A professor at the University of Arkansas is warning about the negative impact that he believes embedded and unrestrained anti-Christian bias is having on American college campuses.
Robert Maranto, 21st century chair in leadership in the university’s department of education reform, published an op-ed this week in The Atlanta Journal-Constitution, using an example of racial discrimination to highlight his belief that anti-Christian sentiment is a modern-day campus problem.
“Compared to racial and gender discrimination, this kind of religious discrimination gets little attention from researchers,” Maranto wrote. “Professors do not find the topic interesting, which itself is telling. Yet the extant research findings are concerning.”

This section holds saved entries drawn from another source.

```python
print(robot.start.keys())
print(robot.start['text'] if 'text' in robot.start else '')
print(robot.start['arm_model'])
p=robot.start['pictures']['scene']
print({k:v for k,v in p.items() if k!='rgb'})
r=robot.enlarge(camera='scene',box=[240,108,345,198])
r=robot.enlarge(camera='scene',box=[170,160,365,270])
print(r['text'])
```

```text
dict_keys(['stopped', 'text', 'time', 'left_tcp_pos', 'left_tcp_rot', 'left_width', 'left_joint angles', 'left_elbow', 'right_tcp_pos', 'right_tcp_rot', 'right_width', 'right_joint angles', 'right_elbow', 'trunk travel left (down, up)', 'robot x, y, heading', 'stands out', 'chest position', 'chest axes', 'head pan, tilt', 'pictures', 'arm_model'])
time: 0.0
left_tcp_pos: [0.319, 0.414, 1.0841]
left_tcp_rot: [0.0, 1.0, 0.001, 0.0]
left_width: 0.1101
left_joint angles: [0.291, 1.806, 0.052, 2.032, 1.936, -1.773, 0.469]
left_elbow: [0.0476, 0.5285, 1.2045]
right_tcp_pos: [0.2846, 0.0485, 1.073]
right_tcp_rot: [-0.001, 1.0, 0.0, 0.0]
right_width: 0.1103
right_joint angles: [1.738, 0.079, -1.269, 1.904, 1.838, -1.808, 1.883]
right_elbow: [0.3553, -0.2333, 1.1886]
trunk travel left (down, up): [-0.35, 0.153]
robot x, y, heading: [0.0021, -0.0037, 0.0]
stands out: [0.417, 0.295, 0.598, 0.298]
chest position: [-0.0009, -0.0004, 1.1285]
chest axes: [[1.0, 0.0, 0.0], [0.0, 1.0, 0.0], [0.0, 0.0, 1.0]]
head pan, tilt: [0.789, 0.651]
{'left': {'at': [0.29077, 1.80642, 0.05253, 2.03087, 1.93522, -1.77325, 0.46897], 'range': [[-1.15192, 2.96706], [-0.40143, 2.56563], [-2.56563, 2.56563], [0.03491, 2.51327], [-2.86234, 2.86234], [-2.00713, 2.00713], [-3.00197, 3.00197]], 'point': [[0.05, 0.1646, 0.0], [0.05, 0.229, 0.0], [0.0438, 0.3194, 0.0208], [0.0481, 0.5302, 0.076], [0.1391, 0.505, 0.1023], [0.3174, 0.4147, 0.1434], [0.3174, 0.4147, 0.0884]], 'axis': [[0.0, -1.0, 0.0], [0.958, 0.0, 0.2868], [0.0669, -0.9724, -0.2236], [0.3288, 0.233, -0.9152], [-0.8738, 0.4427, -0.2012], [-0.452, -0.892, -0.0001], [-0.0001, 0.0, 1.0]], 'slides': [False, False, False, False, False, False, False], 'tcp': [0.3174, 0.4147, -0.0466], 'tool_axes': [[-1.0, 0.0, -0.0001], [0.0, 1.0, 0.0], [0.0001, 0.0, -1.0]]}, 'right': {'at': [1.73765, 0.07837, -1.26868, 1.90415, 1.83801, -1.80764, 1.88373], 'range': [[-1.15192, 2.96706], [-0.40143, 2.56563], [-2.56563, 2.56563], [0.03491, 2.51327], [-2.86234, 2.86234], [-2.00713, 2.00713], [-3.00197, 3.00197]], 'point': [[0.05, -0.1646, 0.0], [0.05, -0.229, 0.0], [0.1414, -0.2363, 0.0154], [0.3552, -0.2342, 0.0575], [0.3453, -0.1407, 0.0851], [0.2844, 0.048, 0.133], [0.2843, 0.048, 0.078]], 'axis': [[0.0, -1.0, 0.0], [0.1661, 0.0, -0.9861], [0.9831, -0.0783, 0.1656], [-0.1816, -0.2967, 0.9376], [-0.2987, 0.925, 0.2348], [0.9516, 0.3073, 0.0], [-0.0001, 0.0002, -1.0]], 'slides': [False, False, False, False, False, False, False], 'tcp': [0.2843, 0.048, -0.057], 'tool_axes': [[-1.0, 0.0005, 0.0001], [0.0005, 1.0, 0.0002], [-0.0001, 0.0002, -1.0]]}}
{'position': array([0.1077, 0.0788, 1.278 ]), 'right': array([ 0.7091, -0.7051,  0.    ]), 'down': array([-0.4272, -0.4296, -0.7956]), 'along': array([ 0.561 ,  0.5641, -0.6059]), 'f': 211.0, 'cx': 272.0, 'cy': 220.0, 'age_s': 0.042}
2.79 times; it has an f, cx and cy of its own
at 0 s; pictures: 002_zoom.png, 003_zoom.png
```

He went on to cite examples of studies that have shown that Christians have a harder time getting into psychology doctoral programs, and that socially conservative professors have to work harder and publish more articles than their ideologically opposed peers if they want access to the same academic positions.
Another study Maranto referenced — one that I cover in-deph in my book, “Fault Line: How a Seismic Shift in Culture Is Threatening Free Speech and Shaping the Next Generation” — focuses on researcher George Yancey’s study that found that many professors would hesitate to hire evangelical Christians.
Maranto’s concern, though, isn’t necessarily that secular individuals hold these views; it’s that he worries about the lack of ideological diversity that comes as a result of those collective positions, warning that it enables “an arrogant tendency to dismiss dissenters as unacceptable people with unacceptable opinions.”
“Like other biases, anti-Christianity limits the talent we recruit,” he wrote. “Second, exiling dissenters retards research. On subjects from family life to foreign policy, academia has scores of professors asking questions of interest to the secular left for every one doing so from the religious right.”
In the end, Maranto said this limits professors’ understanding of the world. But he said the biggest problem is that this contributes to a situation in which people — particularly Christians — lack trust in institutions such as media, universities and higher education.